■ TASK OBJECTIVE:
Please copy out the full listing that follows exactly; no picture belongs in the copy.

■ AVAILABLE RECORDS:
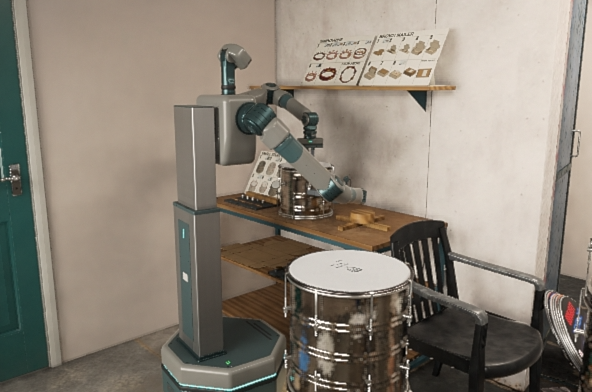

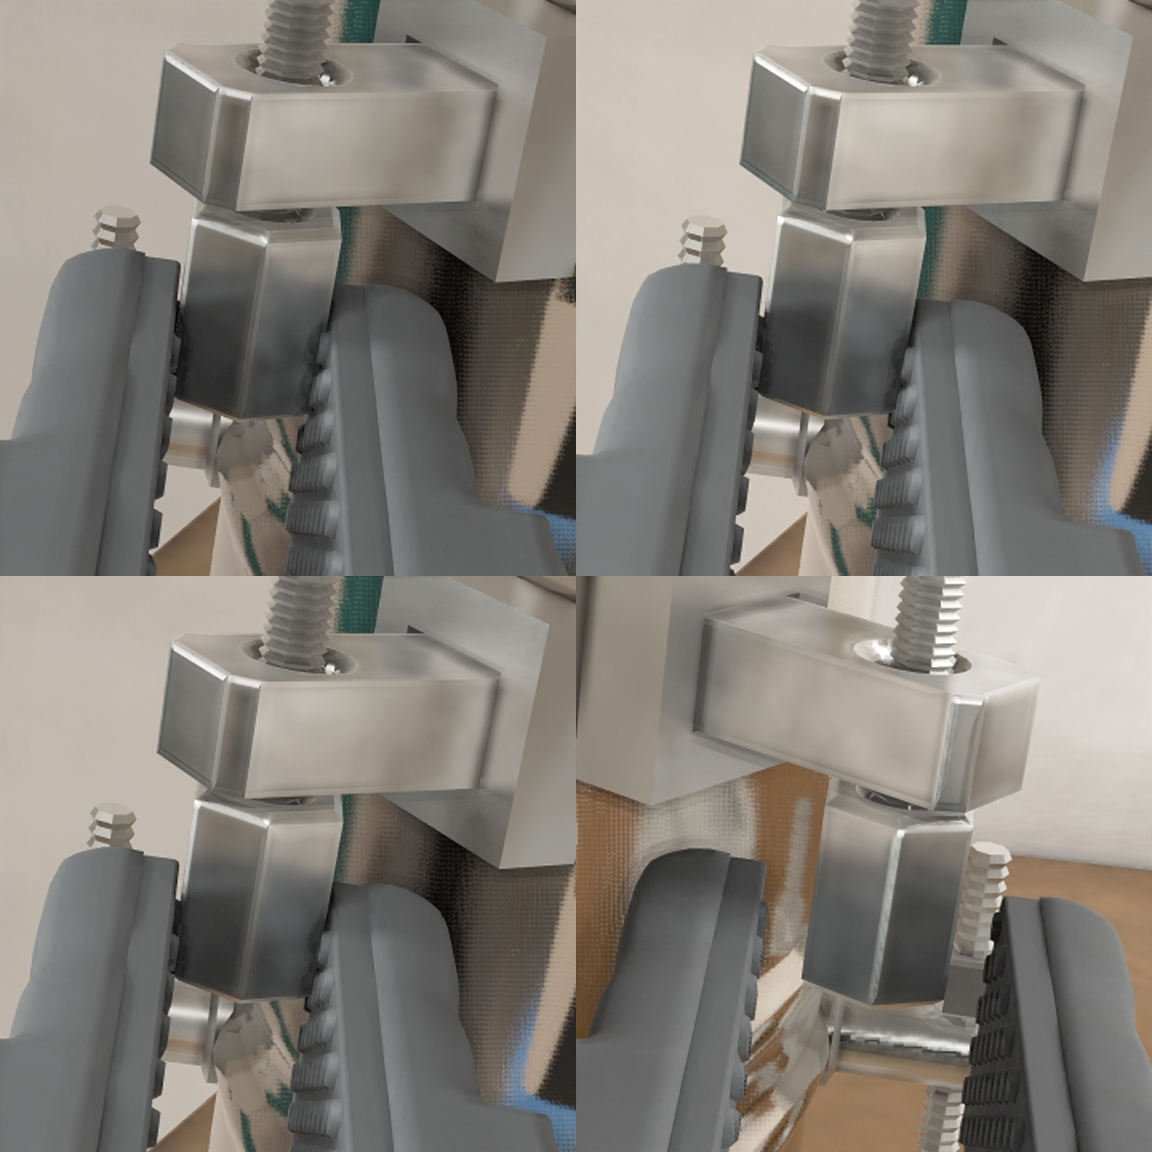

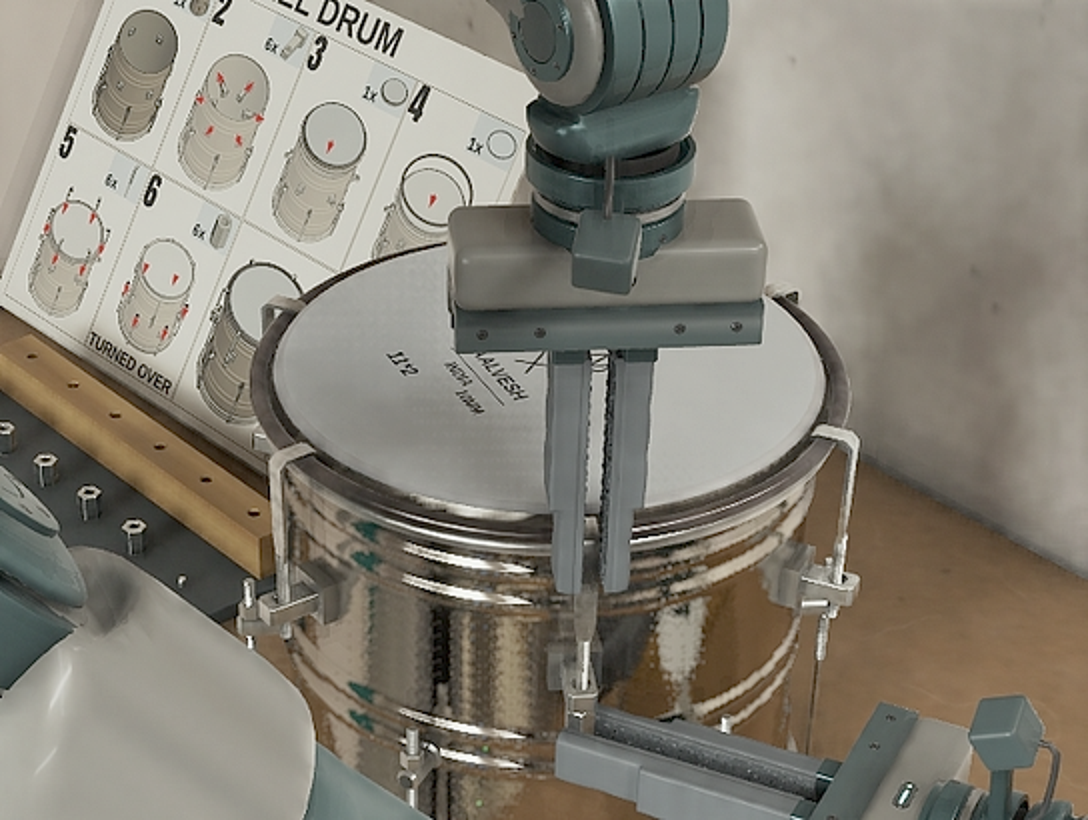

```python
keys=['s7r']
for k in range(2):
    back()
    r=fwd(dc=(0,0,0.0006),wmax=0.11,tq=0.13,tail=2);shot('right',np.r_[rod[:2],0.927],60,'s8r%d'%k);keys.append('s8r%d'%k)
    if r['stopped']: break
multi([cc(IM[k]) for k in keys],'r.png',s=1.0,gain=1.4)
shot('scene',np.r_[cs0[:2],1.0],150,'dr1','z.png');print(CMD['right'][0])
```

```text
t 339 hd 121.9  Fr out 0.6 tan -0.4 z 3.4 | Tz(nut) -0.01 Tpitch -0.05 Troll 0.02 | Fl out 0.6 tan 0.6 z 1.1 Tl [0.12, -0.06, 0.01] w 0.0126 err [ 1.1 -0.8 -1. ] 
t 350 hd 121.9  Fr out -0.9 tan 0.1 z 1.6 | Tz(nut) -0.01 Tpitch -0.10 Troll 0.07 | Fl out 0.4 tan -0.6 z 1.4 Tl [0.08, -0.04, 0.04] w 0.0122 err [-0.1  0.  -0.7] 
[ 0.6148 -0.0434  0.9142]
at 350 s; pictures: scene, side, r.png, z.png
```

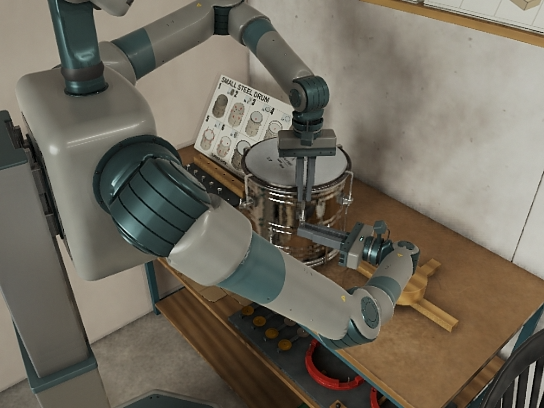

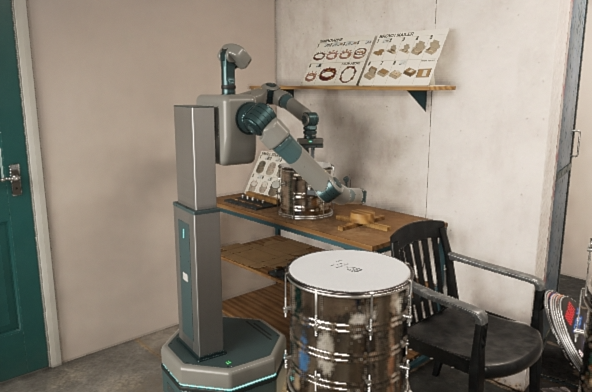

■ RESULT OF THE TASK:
```python
keys=['s7r']
for k in range(2):
    back()
    r=fwd(dc=(0,0,0.0006),wmax=0.11,tq=0.13,tail=2);shot('right',np.r_[rod[:2],0.927],60,'s8r%d'%k);keys.append('s8r%d'%k)
    if r['stopped']: break
multi([cc(IM[k]) for k in keys],'r.png',s=1.0,gain=1.4)
shot('scene',np.r_[cs0[:2],1.0],150,'dr1','z.png');print(CMD['right'][0])
```

```text
t 339 hd 121.9  Fr out 0.6 tan -0.4 z 3.4 | Tz(nut) -0.01 Tpitch -0.05 Troll 0.02 | Fl out 0.6 tan 0.6 z 1.1 Tl [0.12, -0.06, 0.01] w 0.0126 err [ 1.1 -0.8 -1. ] 
t 350 hd 121.9  Fr out -0.9 tan 0.1 z 1.6 | Tz(nut) -0.01 Tpitch -0.10 Troll 0.07 | Fl out 0.4 tan -0.6 z 1.4 Tl [0.08, -0.04, 0.04] w 0.0122 err [-0.1  0.  -0.7] 
[ 0.6148 -0.0434  0.9142]
at 350 s; pictures: scene, side, r.png, z.png
```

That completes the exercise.